Pubdate: Tue, 20 Jun 2006
Source: St. Petersburg Times (FL)
Copyright: 2006 St. Petersburg Times
Contact: http://www.sptimes.com/letters/
Website: http://www.sptimes.com/
Details: http://www.mapinc.org/media/419

EVIDENCE OF CHANGE

Last Week's Supreme Court Ruling Hints At An Assault On Privacy Rights

Last week's U.S. Supreme Court decision in Hudson vs. Michigan doesn't
seem all that unreasonable on its face. In a 5-to-4 ruling, the court
held that when police officers fail to properly identify themselves
but enter a house with a valid warrant, the evidence seized can be
used against the accused at trial. The troubling part is the prospect
that four members of the court may be laying the legal groundwork for
a broader assault on the exclusionary rule - a rule that has been
vital to protecting the privacy rights of Americans.

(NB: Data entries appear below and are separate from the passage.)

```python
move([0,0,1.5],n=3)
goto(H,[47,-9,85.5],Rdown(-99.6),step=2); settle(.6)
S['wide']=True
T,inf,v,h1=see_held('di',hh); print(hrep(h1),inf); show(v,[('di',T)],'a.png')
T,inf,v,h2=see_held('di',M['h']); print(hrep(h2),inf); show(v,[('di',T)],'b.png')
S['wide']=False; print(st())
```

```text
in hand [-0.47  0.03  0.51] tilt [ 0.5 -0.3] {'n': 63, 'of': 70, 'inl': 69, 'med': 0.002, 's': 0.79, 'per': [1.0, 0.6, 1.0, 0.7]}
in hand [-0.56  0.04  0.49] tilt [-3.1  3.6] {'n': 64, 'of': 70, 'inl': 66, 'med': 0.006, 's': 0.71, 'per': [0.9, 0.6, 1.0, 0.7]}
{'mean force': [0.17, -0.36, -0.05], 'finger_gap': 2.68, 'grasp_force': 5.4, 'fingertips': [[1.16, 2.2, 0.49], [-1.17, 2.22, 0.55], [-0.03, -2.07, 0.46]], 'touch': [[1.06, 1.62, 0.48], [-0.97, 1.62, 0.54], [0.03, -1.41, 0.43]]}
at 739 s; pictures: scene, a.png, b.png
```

In this case, the police officers had a lawful warrant to search the
Detroit home of Booker Hudson. They announced their presence but did
not knock. Then they entered the house after waiting between three and
five seconds, instead of the 15 to 20 seconds required under the
exclusionary rule. They found drugs and a gun. Michigan conceded that
the Detroit police officers had violated the "knock and announce"
rule. The only issue before the court was what remedy would be
available for the violation.

Typically when there is an unconstitutional entry or search, the
evidence obtained is excluded from trial. This exclusionary rule has
been around since 1914 and was a practical court-ordered solution to a
stubborn problem. Until that time, police were routinely entering
homes illegally and ignoring warrant requirements, despite the Fourth
Amendment. The Supreme Court specifically found that internal
administrative penalties, the threat of a lawsuit and even the
potential for prosecution, did not deter police from ignoring privacy
rights. The exclusionary rule has accomplished what those other
remedies could not. In the decades since its establishment, and
particularly since the rule was applied to state police agencies in
1961, the professionalism of policing has advanced remarkably.

While it is true that sometimes a guilty person has been allowed to go
free because the evidence against him was wrongly obtained, the
greater goals of safeguarding the Constitution's privacy guarantees
and elevating policing standards have been largely realized.

In their ruling Thursday, Justices Antonin Scalia, Clarence Thomas,
Samuel Alito and Chief Justice John Roberts seem to be signaling a
retrenchment. In an opinion authored by Scalia, he acknowledged that
the police in Michigan had illegally entered Hudson's residence, but
held the remedy would not be the suppression of the evidence. Scalia
said the social costs would be too high, since dangerous criminals
could be freed and too many defendants would be encouraged to claim
police violated the rules. (That argument could be made against almost
any application of the exclusionary rule.) Instead, Scalia said,
Hudson could bring a civil lawsuit.

But suing police is expensive and time-consuming. Moreover, police are
granted a partial immunity from lawsuits. It is just not realistic, as
the dissenting justices pointed out.

Justice Anthony Kennedy, the court's new swing vote now that Sandra
Day O'Connor has retired, joined most of Scalia's opinion but wrote
separately to make it clear that he was solidly in support of the
exclusionary rule when the search itself and not the entry alone was
unconstitutionally conducted. Kennedy was obviously concerned with how
far his conservative colleagues are prepared to go in undermining the
foundation of the exclusionary rule. So should all Americans.